I've been lurking here awhile, finding great solace in the things I read all of you inspirational people say. But I've cried twice today so maybe it'll help to stop lurking and start talking? I feel like I should apologize before I start...
I live with my parents. My father is 71. This doesn't seem old to me at all. But my father has an extensive medical history (heart attack, bladder cancer, left side weakness, mobility issues). He was forced to retire, for medical reasons, in 2018. He fell down the stairs in early March of this year and the ER sent him home after diagnosing a C7 vertebral fracture that they said would heal on it's own. Then he had serious mobility issues later in March and was admitted first to the hospital for four days of observation and then into the skilled nursing rehab associated with the hospital. He was there for just over three weeks.
The diagnosis ended up being a sacral fracture and fused vertebrae in his neck, from a previous broken neck. There were no signs of stroke or Parkinson's or anything... the neurologist said physical therapy was what would help more than anything at all.

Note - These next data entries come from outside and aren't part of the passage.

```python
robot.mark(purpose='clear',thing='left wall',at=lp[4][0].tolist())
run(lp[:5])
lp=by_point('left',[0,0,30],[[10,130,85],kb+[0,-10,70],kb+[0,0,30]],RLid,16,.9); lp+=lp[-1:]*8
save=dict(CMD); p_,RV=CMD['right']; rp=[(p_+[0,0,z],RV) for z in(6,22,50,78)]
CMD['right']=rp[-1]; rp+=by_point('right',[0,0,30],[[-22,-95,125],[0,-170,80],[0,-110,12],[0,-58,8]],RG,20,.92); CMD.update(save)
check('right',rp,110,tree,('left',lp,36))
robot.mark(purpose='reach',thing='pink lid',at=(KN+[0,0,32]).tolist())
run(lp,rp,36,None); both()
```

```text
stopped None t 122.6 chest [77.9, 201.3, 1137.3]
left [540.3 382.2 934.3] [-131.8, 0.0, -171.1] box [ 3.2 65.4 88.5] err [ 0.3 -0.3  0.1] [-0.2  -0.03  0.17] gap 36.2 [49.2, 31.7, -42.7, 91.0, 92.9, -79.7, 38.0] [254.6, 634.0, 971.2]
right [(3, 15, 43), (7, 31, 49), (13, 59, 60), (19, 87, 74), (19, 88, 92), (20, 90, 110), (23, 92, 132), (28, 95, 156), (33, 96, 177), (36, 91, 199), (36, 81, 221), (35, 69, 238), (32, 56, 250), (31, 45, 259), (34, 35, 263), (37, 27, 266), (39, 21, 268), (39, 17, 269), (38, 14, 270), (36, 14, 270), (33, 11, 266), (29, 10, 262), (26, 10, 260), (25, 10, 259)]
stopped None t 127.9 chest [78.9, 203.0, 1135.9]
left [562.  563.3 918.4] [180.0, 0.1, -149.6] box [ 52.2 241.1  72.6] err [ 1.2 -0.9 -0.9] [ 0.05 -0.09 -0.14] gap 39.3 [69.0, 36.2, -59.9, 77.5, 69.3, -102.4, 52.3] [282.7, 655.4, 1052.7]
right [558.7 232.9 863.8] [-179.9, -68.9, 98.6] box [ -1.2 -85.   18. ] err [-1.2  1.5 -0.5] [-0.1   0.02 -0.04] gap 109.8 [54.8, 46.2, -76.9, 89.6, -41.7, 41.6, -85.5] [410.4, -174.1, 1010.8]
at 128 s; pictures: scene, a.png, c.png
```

He did so well in rehab. They called him the star pupil and said he'd be in PT all day if they let him.
My mother and I were so hopeful.
Then he came home.
They sent a PT and and OT, for about two weeks, and gave him pages of exercises to do. The OT told him about how if he takes a day off, he loses three days of strength... and it takes 30 days to get it back. She told him that the choice to exercise and to do the work was his, and his alone. She told us about how her father let her sister and brother-in-law do more and more for him until he couldn't do anything for himself and he started falling and his organs started failing.
Maybe she pegged him as someone who would choose not to do the work.
And she was right. I knew that before he went in, after he blew off PT after hand surgery and basically lost use of his hand, even if I didn't want to admit it to myself.
But I hoped it would be different because he worked so hard in rehab.
And then he mostly stopped doing the exercises and stopped working for anything, just like he did between when he retired and was hospitalized. He changed the exercises to be easier, but did them less often. He picked about five that were easiest and calls that done. We sat with him and did the exercises with him, and he claimed we wanted him to exercise 24/7 and be in 'perpetual motion'.
But he constantly lists the things my mother and I don't do for him, even though he doesn't do anything for himself and he will choose sitting and staring at the television every time rather than working to be better. He won't talk to us. He won't be a part of things. But he complains that we leave him out of things, that he's not a part of things. And I've heard my mother beg him to talk to her, about her or about him or about me or about my sister... and he won't.
I ask him why he isn't working harder, why he hasn't found something worth fighting for (even my sister's kids, his grandkids). He tells me I ask loaded questions, don't give him credit for trying, make unfair demands...
And I just want my father to not give up, to not color his choices by claiming he had no choice because my mother and I wouldn't let him exercise, to not turn away when I beg him to work to be a part of my life for as long as possible.
Am I wrong? Did I do something wrong? Because he makes me feel like I did, and I end up thinking awful things about him sometimes - and sometimes I say them, and sometimes he says awful things to me.
He apologizes for that a lot, and so do I, and then he promises to be better, to talk to me more. And then he doesn't.
I couldn't even tell a doctor what's going on, because he doesn't talk. That's what my mother and I told the ER and rehab staffs. We don't know, he doesn't say.
Thanks for listening to me. And thanks for all the words you've already said.